By the Sum Rule, the derivative of $\frac{1}{2} + \cos (x)$ with respect to $x$ is $\frac{d}{d x} [\frac{1}{2}] + \frac{d}{d x} [\cos (x)]$ .

$h'' (x) = \frac{d}{d x} (\frac{1}{2}) + \frac{d}{d x} (\cos (x))$

Step 2.1.2

Since $\frac{1}{2}$ is constant with respect to $x$ , the derivative of $\frac{1}{2}$ with respect to $x$ is $0$ .

$h'' (x) = 0 + \frac{d}{d x} (\cos (x))$

Step 2.2

The derivative of $\cos (x)$ with respect to $x$ is $- \sin (x)$ .

$h'' (x) = 0 - \sin (x)$

Step 2.3

Subtract $\sin (x)$ from $0$ .

$h'' (x) = - \sin (x)$

Step 3

To find the local maximum and minimum values of the function, set the derivative equal to $0$ and solve.
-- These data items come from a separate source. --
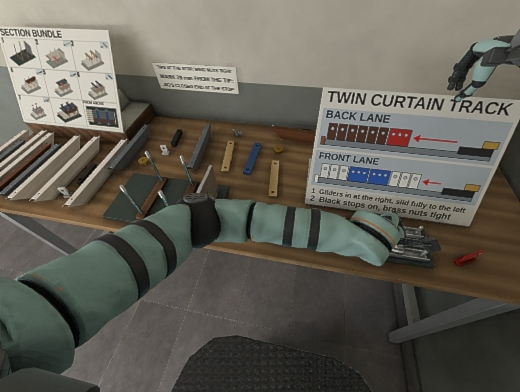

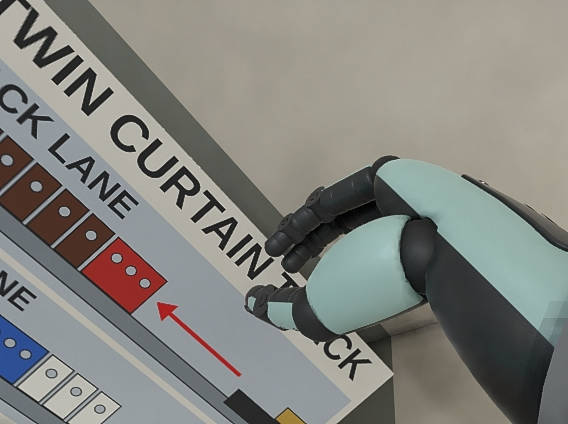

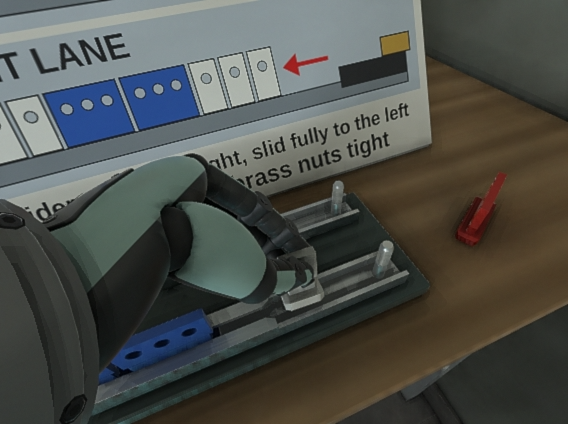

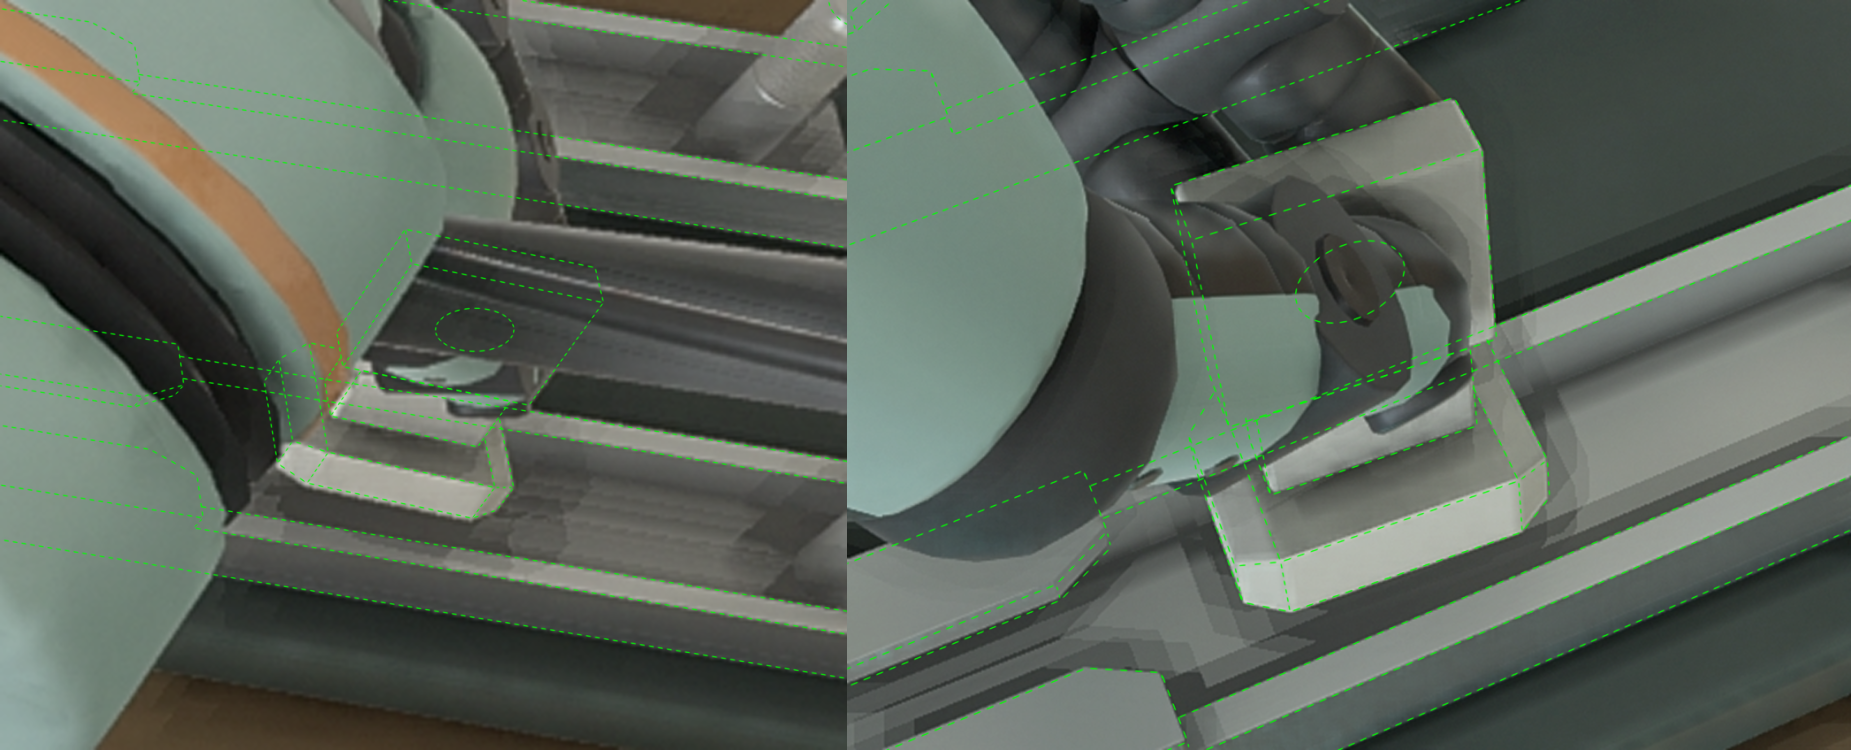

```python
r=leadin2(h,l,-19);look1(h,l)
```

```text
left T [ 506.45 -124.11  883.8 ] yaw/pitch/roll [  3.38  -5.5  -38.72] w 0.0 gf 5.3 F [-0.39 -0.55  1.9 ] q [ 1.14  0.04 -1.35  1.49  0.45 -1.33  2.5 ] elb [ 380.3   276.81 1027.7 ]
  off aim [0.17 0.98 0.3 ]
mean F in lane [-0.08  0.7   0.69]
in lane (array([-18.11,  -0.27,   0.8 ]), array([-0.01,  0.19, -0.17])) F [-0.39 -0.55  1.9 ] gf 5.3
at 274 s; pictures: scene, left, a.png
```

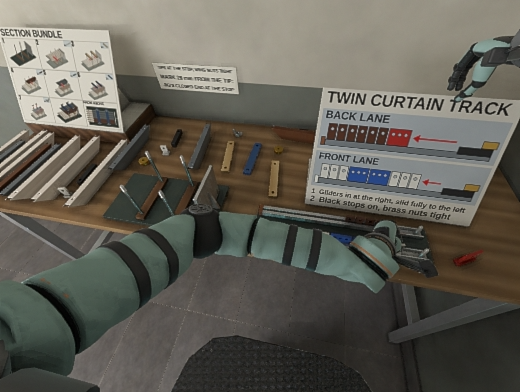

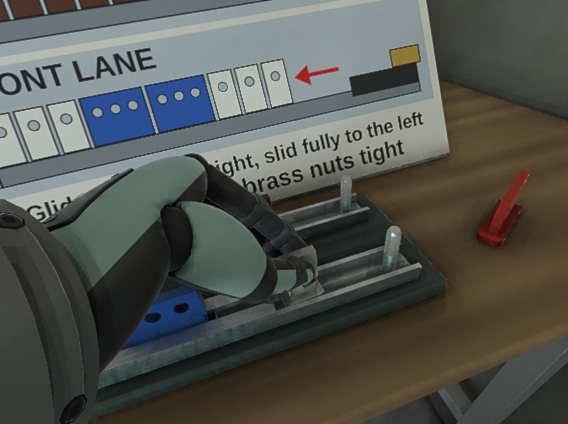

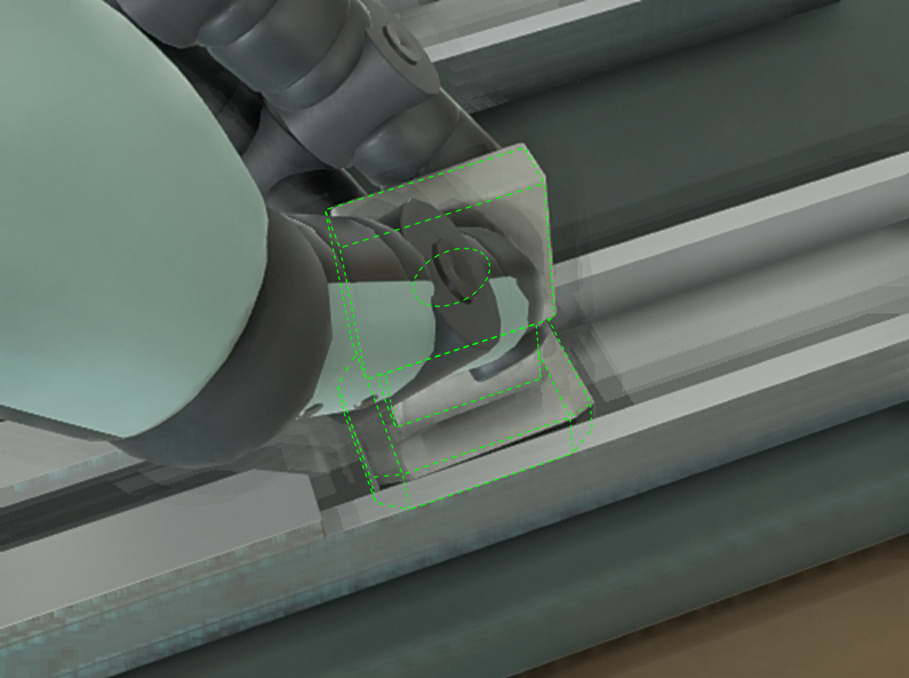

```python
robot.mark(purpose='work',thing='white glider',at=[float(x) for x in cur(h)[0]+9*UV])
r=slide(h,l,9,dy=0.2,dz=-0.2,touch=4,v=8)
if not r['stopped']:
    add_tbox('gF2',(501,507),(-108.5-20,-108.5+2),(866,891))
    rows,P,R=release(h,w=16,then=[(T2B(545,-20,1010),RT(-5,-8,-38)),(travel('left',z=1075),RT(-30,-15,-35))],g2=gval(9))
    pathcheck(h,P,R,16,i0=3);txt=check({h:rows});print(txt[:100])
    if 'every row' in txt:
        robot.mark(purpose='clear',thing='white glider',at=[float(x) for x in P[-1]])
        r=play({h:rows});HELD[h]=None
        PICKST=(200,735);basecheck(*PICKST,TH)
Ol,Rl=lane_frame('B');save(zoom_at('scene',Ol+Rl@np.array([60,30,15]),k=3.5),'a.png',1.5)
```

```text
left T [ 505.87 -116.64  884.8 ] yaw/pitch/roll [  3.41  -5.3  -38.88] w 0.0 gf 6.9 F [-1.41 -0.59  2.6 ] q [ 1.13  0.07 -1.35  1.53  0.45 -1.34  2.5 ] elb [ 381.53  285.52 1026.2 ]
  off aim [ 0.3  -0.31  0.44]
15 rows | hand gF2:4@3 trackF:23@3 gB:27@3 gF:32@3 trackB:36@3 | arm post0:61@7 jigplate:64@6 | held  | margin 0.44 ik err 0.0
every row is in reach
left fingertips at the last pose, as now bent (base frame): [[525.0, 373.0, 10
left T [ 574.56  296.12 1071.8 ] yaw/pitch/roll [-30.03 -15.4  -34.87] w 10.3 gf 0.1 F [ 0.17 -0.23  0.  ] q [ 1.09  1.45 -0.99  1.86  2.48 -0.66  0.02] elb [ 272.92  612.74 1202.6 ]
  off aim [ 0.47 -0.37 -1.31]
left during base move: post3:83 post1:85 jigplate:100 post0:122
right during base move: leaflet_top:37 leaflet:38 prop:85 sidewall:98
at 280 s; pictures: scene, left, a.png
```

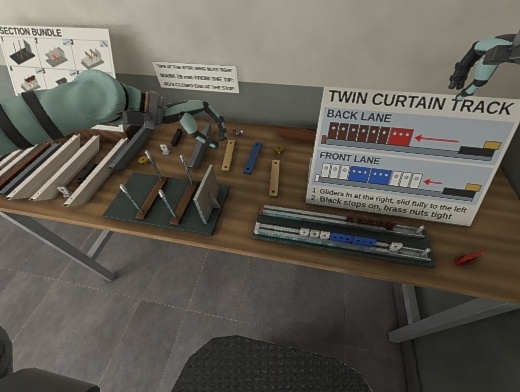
$\frac{1}{2} + \cos (x) = 0$

Step 4

Subtract $\frac{1}{2}$ from both sides of the equation.

$\cos (x) = - \frac{1}{2}$

Step 5

Take the inverse cosine of both sides of the equation to extract $x$ from inside the cosine.

$x = \arccos (- \frac{1}{2})$

Step 6

Simplify the right side.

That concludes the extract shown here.